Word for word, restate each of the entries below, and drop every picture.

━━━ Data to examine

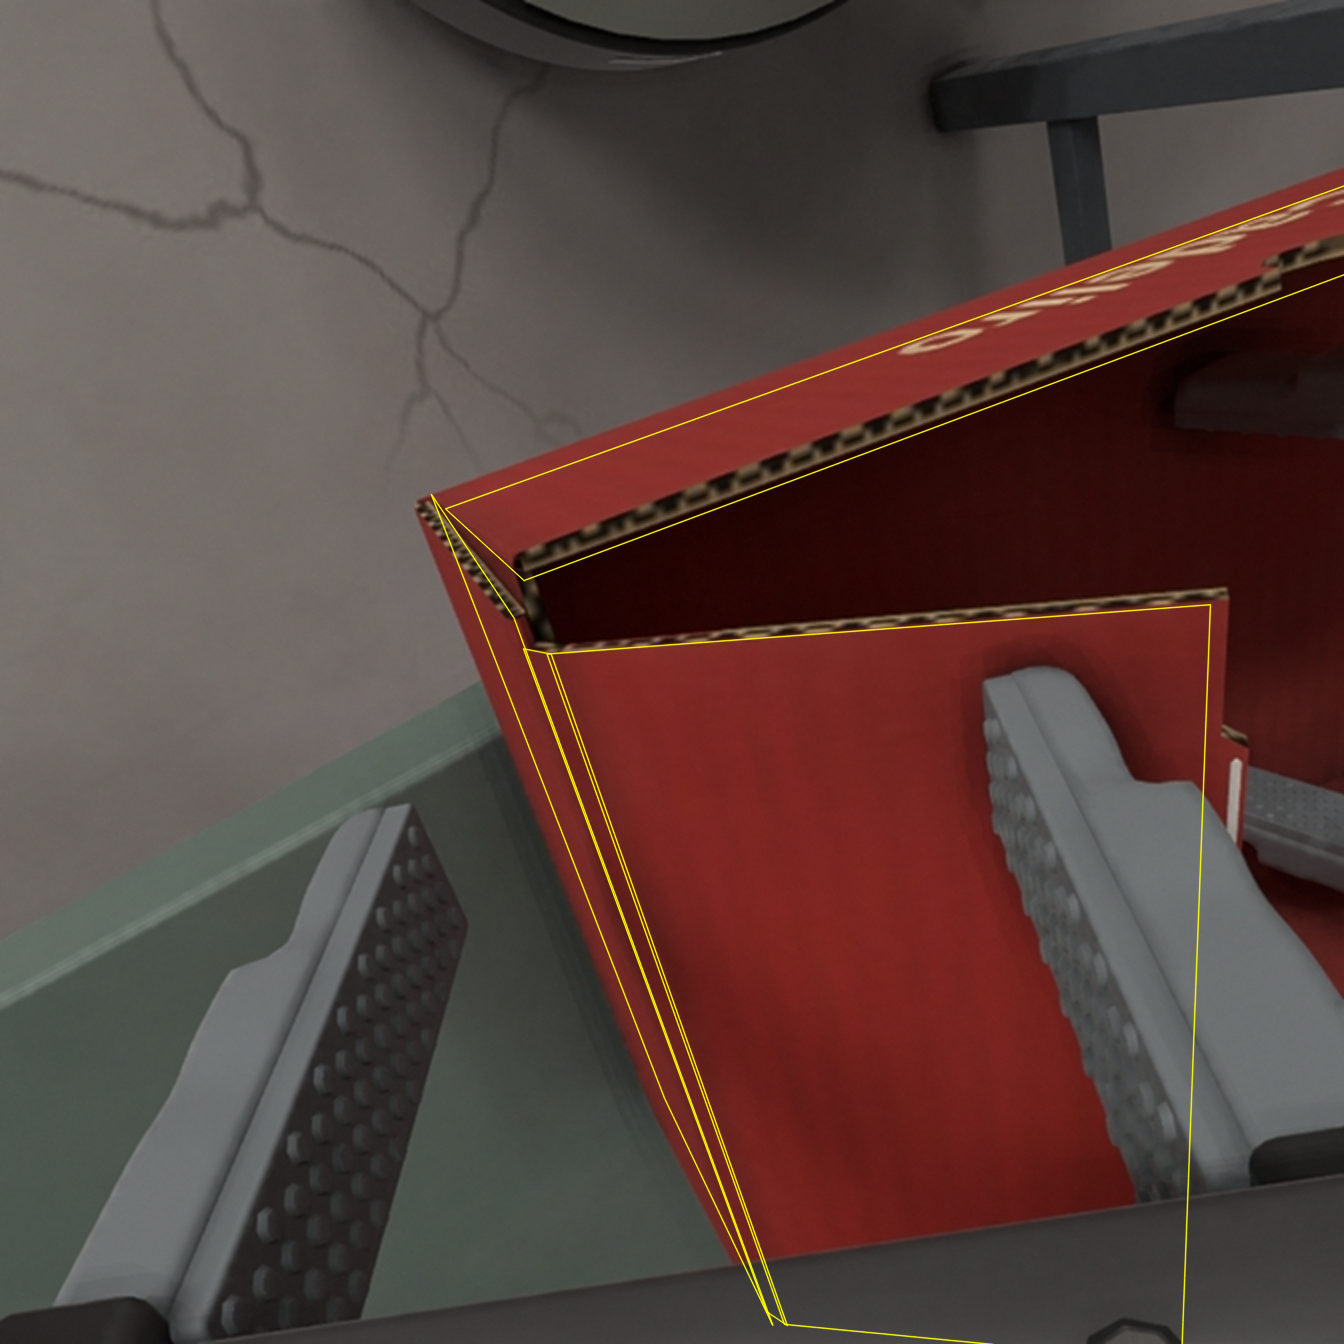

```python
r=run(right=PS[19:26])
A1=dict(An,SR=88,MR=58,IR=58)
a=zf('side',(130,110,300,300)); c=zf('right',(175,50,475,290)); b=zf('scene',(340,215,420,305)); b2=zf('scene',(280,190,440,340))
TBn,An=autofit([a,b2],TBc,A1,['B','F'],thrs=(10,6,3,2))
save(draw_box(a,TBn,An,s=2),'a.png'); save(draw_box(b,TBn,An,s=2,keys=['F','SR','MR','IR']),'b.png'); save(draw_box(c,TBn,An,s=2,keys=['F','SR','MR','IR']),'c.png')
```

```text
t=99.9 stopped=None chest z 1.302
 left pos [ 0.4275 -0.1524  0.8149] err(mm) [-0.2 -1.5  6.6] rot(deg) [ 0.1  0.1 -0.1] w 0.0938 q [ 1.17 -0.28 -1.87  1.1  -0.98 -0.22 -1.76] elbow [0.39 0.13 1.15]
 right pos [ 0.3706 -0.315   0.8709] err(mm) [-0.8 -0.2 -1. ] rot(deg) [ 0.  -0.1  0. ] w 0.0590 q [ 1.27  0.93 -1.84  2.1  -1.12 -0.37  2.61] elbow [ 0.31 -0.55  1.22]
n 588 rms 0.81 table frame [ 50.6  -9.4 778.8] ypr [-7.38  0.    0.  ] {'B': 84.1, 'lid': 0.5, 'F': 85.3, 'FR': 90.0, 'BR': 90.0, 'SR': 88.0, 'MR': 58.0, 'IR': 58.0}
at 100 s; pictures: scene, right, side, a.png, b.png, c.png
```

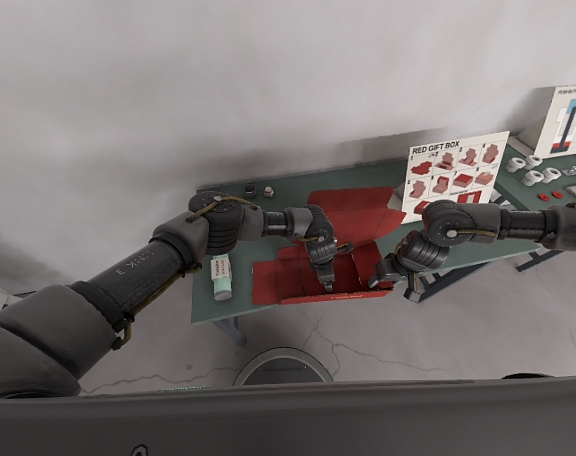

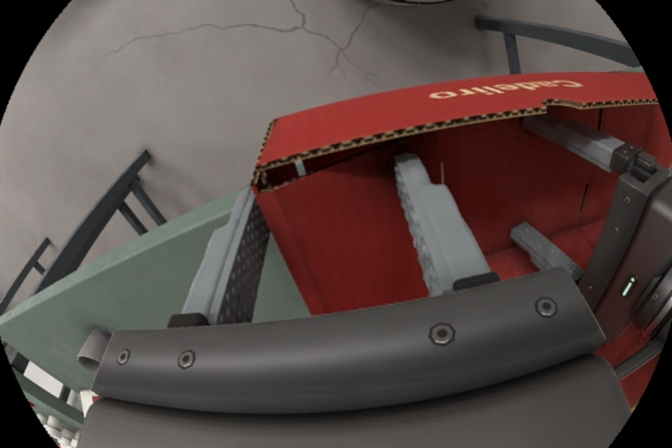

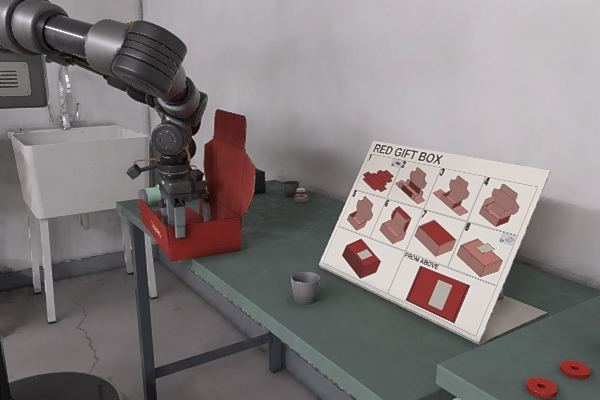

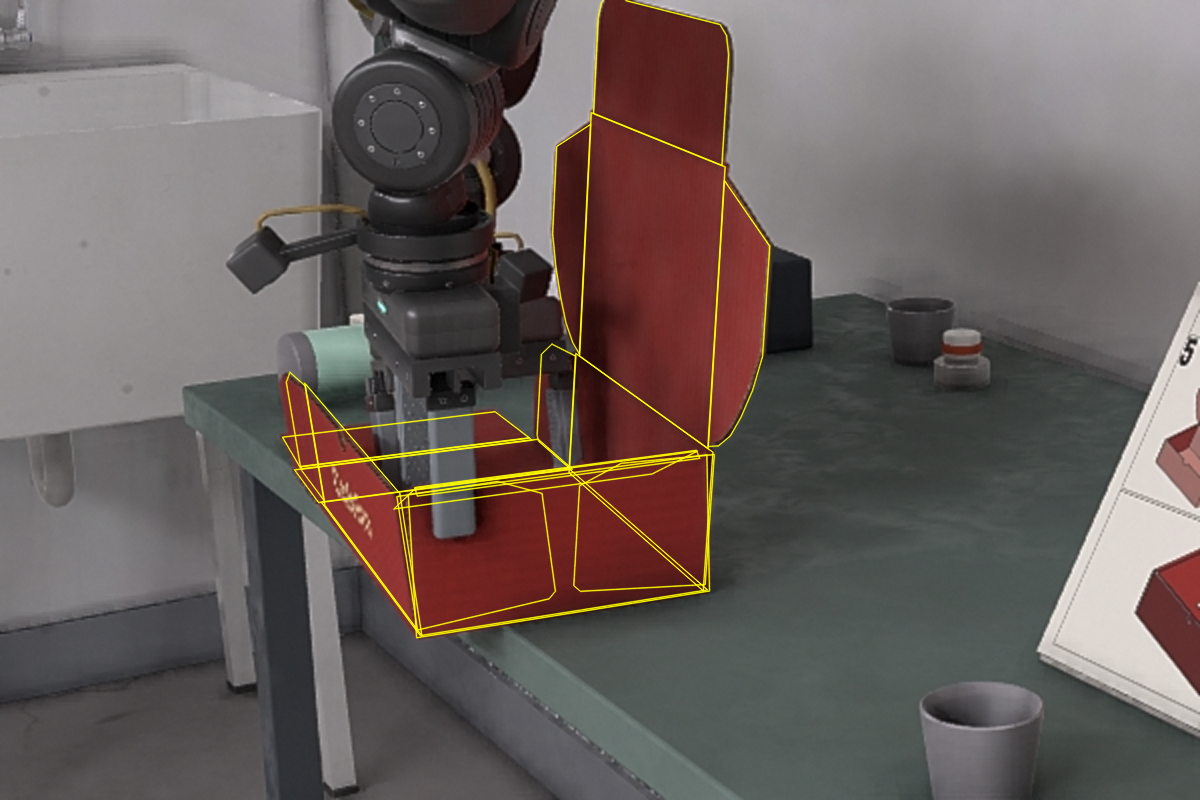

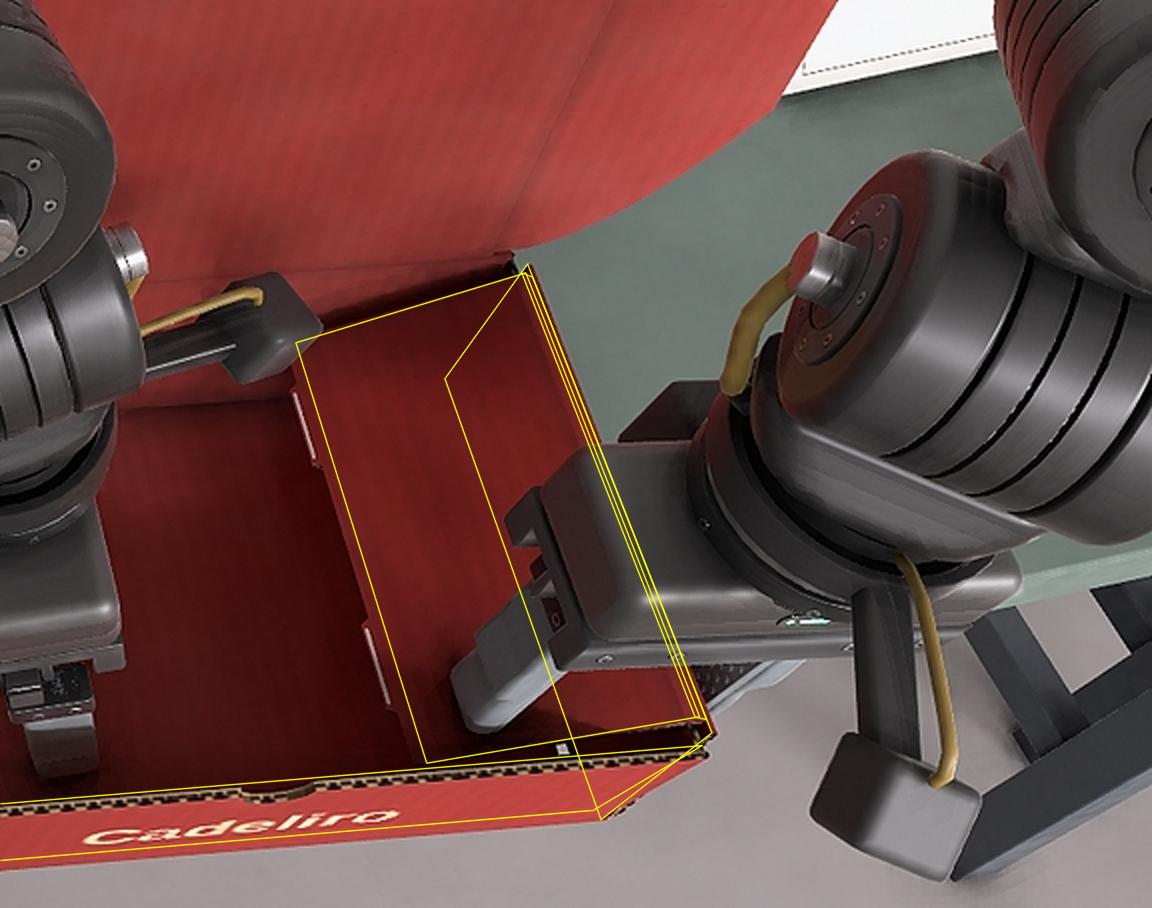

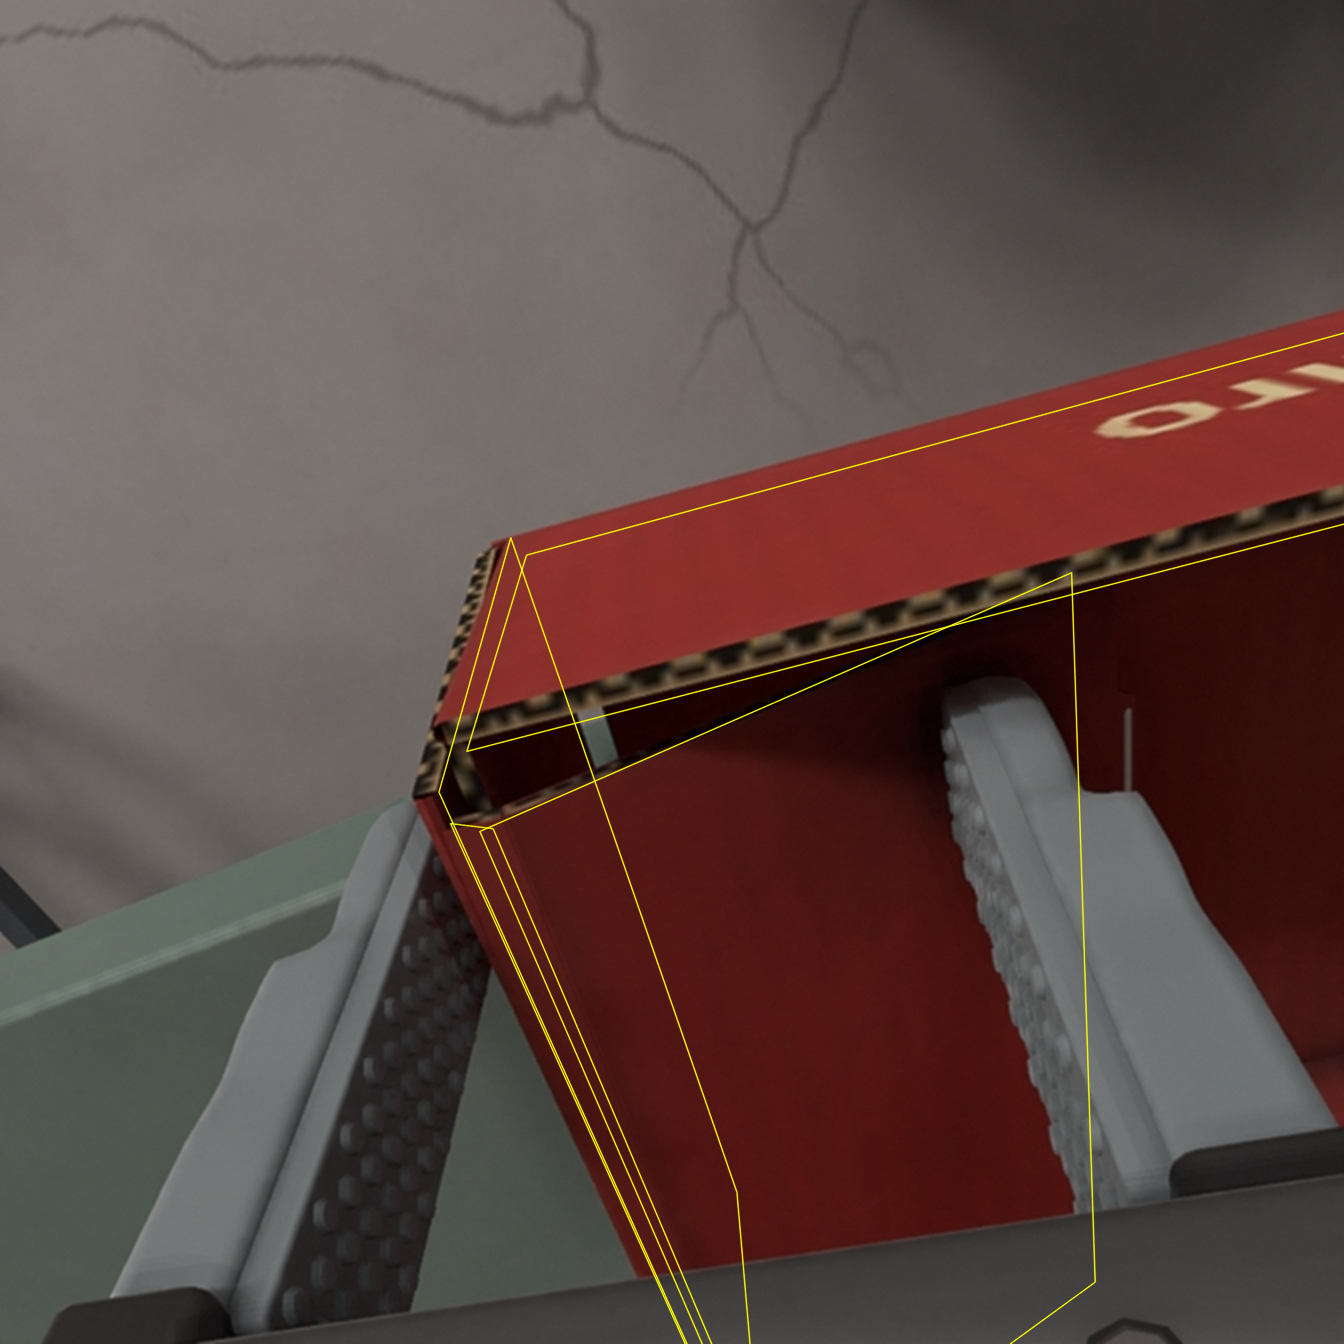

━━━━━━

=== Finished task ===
```python
r=run(right=PS[19:26])
A1=dict(An,SR=88,MR=58,IR=58)
a=zf('side',(130,110,300,300)); c=zf('right',(175,50,475,290)); b=zf('scene',(340,215,420,305)); b2=zf('scene',(280,190,440,340))
TBn,An=autofit([a,b2],TBc,A1,['B','F'],thrs=(10,6,3,2))
save(draw_box(a,TBn,An,s=2),'a.png'); save(draw_box(b,TBn,An,s=2,keys=['F','SR','MR','IR']),'b.png'); save(draw_box(c,TBn,An,s=2,keys=['F','SR','MR','IR']),'c.png')
```

```text
t=99.9 stopped=None chest z 1.302
 left pos [ 0.4275 -0.1524  0.8149] err(mm) [-0.2 -1.5  6.6] rot(deg) [ 0.1  0.1 -0.1] w 0.0938 q [ 1.17 -0.28 -1.87  1.1  -0.98 -0.22 -1.76] elbow [0.39 0.13 1.15]
 right pos [ 0.3706 -0.315   0.8709] err(mm) [-0.8 -0.2 -1. ] rot(deg) [ 0.  -0.1  0. ] w 0.0590 q [ 1.27  0.93 -1.84  2.1  -1.12 -0.37  2.61] elbow [ 0.31 -0.55  1.22]
n 588 rms 0.81 table frame [ 50.6  -9.4 778.8] ypr [-7.38  0.    0.  ] {'B': 84.1, 'lid': 0.5, 'F': 85.3, 'FR': 90.0, 'BR': 90.0, 'SR': 88.0, 'MR': 58.0, 'IR': 58.0}
at 100 s; pictures: scene, right, side, a.png, b.png, c.png
```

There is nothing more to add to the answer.